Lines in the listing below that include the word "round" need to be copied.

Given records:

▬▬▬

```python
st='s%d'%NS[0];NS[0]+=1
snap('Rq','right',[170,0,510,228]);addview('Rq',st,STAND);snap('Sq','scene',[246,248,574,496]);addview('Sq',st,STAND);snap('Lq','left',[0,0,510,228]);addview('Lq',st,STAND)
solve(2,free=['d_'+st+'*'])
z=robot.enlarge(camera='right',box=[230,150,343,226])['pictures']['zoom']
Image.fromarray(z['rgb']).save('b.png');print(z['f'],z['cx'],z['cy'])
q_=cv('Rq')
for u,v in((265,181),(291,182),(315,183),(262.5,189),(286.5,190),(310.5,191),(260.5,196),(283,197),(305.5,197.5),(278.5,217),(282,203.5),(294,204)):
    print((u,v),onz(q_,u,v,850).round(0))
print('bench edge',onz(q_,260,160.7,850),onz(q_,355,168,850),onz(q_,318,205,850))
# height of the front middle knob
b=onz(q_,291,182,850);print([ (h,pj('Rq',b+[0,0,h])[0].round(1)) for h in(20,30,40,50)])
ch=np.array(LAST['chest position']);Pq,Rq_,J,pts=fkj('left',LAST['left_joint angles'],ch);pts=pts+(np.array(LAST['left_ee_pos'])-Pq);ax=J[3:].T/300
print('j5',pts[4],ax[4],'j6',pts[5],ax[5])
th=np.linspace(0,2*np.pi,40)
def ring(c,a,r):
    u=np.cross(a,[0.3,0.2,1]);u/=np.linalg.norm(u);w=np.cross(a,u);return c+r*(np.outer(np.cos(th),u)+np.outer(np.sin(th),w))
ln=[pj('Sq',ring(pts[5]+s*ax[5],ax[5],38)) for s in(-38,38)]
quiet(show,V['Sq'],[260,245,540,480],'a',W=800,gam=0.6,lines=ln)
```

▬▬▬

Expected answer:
    print((u,v),onz(q_,u,v,850).round(0))
b=onz(q_,291,182,850);print([ (h,pj('Rq',b+[0,0,h])[0].round(1)) for h in(20,30,40,50)])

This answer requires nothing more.